Страница 18 из 73
Таран точного места, где проживала Полинина бабка, не знал, а вот Птицын, хоть и прихрамывая, но очень уверенно направился к небольшой избе, стоявшей в глубине фруктового сада, обнесенного зеленым штакетником. В отличие от соседних, довольно зачуханных и давно не подвергавшихся даже косметическому ремонту, эта выглядела очень изящно, прямо как на лубочных картинках, изображавших счастливый быт освобожденного крестьянства в пореформенной России XIX века. И шифер на крыше лежал свеженький, и стены были с внешней стороны аккуратно обшиты крашенной в зеленый цвет вагонкой, и резные наличники на окнах были новенькие, нежно-голубые. Неужели это все бабка, которой далеко за семьдесят, своеручно проделала? Может, папа Нефедов матушку навещал?

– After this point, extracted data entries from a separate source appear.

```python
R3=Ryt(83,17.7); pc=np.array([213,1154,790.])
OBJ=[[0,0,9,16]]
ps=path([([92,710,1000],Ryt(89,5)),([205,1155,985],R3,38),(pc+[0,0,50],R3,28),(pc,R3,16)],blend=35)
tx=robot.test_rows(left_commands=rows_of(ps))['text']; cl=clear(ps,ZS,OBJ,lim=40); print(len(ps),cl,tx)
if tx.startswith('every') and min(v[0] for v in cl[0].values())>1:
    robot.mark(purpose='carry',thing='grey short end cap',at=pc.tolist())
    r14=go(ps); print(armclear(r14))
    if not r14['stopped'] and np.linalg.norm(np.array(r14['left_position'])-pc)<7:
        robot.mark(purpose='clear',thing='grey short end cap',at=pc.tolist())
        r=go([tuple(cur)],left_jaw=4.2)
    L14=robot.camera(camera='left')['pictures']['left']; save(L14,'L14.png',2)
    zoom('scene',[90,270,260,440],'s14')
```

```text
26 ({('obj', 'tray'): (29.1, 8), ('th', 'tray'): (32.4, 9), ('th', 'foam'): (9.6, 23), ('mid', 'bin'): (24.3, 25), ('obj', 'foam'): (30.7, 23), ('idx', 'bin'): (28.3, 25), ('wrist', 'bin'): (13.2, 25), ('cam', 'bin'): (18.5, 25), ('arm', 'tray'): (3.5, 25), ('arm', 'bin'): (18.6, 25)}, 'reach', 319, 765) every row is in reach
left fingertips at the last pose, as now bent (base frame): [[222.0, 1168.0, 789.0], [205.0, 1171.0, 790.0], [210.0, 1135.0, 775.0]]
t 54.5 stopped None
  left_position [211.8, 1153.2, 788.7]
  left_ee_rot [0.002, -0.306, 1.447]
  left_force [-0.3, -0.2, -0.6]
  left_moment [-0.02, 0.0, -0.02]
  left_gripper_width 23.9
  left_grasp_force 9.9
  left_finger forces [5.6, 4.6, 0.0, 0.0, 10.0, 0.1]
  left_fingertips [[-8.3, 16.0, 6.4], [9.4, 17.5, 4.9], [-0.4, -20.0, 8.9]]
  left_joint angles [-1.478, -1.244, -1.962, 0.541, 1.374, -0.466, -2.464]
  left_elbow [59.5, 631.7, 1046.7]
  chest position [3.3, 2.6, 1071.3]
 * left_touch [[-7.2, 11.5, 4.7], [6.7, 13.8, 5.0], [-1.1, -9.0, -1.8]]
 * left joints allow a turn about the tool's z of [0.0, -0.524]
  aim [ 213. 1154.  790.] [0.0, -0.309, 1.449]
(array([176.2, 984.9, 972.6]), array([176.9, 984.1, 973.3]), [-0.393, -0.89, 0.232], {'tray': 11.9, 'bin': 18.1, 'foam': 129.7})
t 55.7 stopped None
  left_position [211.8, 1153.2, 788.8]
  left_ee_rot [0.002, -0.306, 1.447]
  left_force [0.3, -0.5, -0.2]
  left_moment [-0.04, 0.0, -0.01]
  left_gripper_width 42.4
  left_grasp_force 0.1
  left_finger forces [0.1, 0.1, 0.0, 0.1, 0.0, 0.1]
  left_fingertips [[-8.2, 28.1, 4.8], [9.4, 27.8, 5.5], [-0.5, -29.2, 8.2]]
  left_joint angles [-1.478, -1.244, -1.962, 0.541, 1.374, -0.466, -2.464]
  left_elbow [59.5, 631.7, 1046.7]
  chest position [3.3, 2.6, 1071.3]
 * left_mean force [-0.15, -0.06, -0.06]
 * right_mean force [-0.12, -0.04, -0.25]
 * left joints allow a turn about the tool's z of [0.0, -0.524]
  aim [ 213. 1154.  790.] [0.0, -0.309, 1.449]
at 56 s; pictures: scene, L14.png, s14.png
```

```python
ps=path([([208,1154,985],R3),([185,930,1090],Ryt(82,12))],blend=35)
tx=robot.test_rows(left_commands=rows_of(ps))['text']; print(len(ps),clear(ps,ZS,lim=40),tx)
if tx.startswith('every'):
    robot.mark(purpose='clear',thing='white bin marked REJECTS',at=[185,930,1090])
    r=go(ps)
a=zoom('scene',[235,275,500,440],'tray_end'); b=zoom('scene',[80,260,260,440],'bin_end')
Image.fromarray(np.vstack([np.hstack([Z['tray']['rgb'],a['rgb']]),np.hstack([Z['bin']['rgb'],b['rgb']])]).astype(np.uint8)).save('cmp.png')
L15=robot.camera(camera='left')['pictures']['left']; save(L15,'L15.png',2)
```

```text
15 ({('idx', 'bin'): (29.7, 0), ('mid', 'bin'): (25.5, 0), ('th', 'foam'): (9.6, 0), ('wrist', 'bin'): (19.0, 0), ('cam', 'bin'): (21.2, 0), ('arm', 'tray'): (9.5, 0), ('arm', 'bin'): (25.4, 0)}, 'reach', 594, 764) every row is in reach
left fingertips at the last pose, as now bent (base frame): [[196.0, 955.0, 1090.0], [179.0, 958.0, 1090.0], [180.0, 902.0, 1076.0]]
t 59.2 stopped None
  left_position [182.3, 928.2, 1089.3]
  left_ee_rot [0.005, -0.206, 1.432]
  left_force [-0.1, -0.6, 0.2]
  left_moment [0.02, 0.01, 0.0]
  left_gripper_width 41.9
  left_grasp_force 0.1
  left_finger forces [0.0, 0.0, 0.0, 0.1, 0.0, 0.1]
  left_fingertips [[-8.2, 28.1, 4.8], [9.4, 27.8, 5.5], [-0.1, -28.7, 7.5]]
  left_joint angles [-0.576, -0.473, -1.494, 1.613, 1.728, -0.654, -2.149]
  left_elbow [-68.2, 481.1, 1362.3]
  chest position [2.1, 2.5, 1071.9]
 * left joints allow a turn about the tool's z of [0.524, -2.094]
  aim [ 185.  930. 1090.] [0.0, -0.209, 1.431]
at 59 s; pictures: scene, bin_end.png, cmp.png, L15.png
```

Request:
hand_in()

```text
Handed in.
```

Генрих Михайлович дошел до незапертой калитки. Во дворе тут же загавкал барбос, предупреждая хозяйку о визитере. А затем с крыльца спустилась невысокая старушка, сильно загорелая и одетая явно не по-деревенски — в джинсы, безрукавку и бейсболку. Да еще и в солнцезащитных очках! Таких бабуль Таран видел только в американских фильмах.
— Что вам угодно, гражданин? — спросила бабка строгим тоном.
— Извините, Анна Гавриловна, — вежливо произнес Птицын, — мне к вам порекомендовали обратиться. У меня в прошлом был закрытый перелом, а теперь вот нога изрядно мучит. Хотелось бы проконсультироваться.
— Извините, а кто вам порекомендовал обратиться ко мне?
— Рыжиков Андрей Михайлович.
— Ну, тогда проходите.
Птицын поднялся на крыльцо и скрылся внутри красивой избушки. Таран прислушался, но даже отголосков беседы расслышать не мог.
Прошло минут двадцать, может, чуть побольше, и, к вящему удивлению Юрки, на крыльце появился Птицын, несущий под мышкой увесистую темно-коричневую папку. За ним семенила бабушка Нефедова.
— Сердечно вам благодарен, Анна Гавриловна! — поклонился Генрих Михайлович с отточенной аристократической грацией.
Юрка, конечно, чинно дождался возвращения Птицына и, пока не тронулся с места, никаких вопросов не задавал.
— В магазин поедем? — спросил он у Генриха, когда тот, устроившись на заднем сиденье «уазика», развязал три черных тесемочки, на которые была завязана папка, стал наскоро просматривать многочисленные листы.
— Да-да, — пробормотал Птицын довольно рассеянным тоном. — Надя тебе же список написала, чего купить. Кстати, денег хватит?
— Хватит, — кивнул Юрка. — Надька все до копейки подсчитала. А цены покамест быстро не растут… Неужели та самая папка?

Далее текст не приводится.